The Breeze
- Newbury; England;
- Broadcast area: West Berkshire
- Frequencies: 105.6 MHz, 107.4 MHz

Programming
- Format: Adult contemporary
- Network: The Breeze

Ownership
- Owner: Bauer Radio

History
- First air date: 29 May 2000
- Last air date: August 31, 2020

Links
- Website: The Breeze

= The Breeze (Newbury) =

The Breeze (formerly Kick FM and Newbury Sound) was an independent local radio station serving Newbury and West Berkshire. The station was owned & operated by Bauer Radio and was part of The Breeze network of stations. It broadcast from studios at Eastgate House in Andover.
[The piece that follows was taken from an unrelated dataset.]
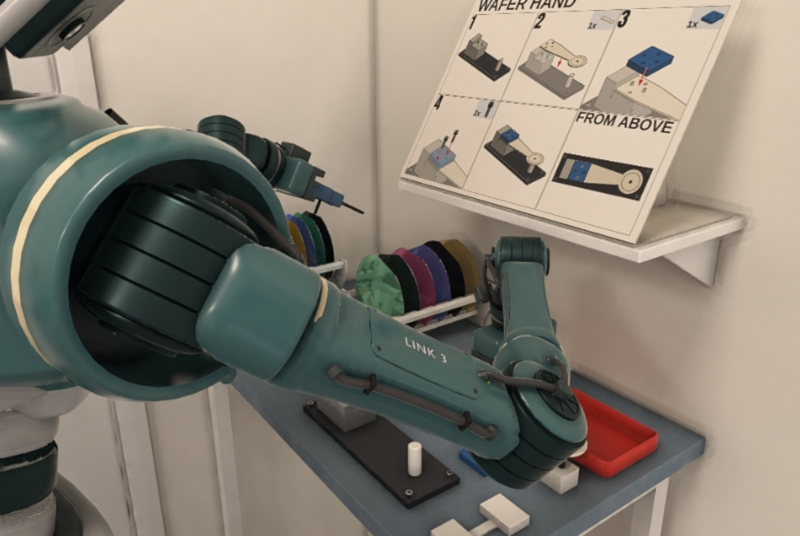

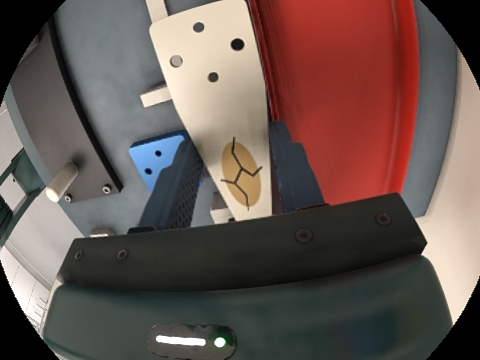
It was replaced by Greatest Hits Radio South in 2020.

==History==
Originally known as Kick FM, the station began broadcasting full-time on 29 May 2000, although several RSL broadcasts were run beforehand under the 'Kick FM' brand. Another station, NBC FM, run by Bruno Brookes and Keith Chegwin, made a rival application to the Radio Authority to become a full-time station in West Berkshire.
The station has two transmitters serving the area – one on 105.6 MHz at Wash Common Water Tower above Newbury and a smaller fill-in unit on 107.4 MHz at the John o'Gaunt School in Hungerford.

Kick FM was bought by Tindle Radio in 2006, and sold again in August 2009 to Andover Sound. At 7am on Monday 5 October 2009, Kick FM was rebranded as Newbury Sound. In August 2011, both Andover and Newbury stations were sold to Celador Radio.

Newbury Sound was named the South Station of the Year at the 2011 Radio Academy Nations and Regions awards. A month later, programming ended from the station's studios at Bone Lane in Newbury and moved to Andover. On 12 March 2012, Celador announced Newbury Sound and Andover Sound would be rebranded as The Breeze, falling in line with an existing network of stations serving South Hampshire and the West of England (Bristol, Somerset and West Wiltshire). Both stations rebranded at midnight on Monday 2 April 2012.

The Newbury, Andover & Basingstoke stations now share the same presenters and programming with separate links, news bulletins, station identification and adverts for all three areas. Breakfast and weekday drivetime programming is presented from Basingstoke with networked output from Southampton broadcast during off-peak hours.

In 2020, this radio station became Greatest Hits Radio.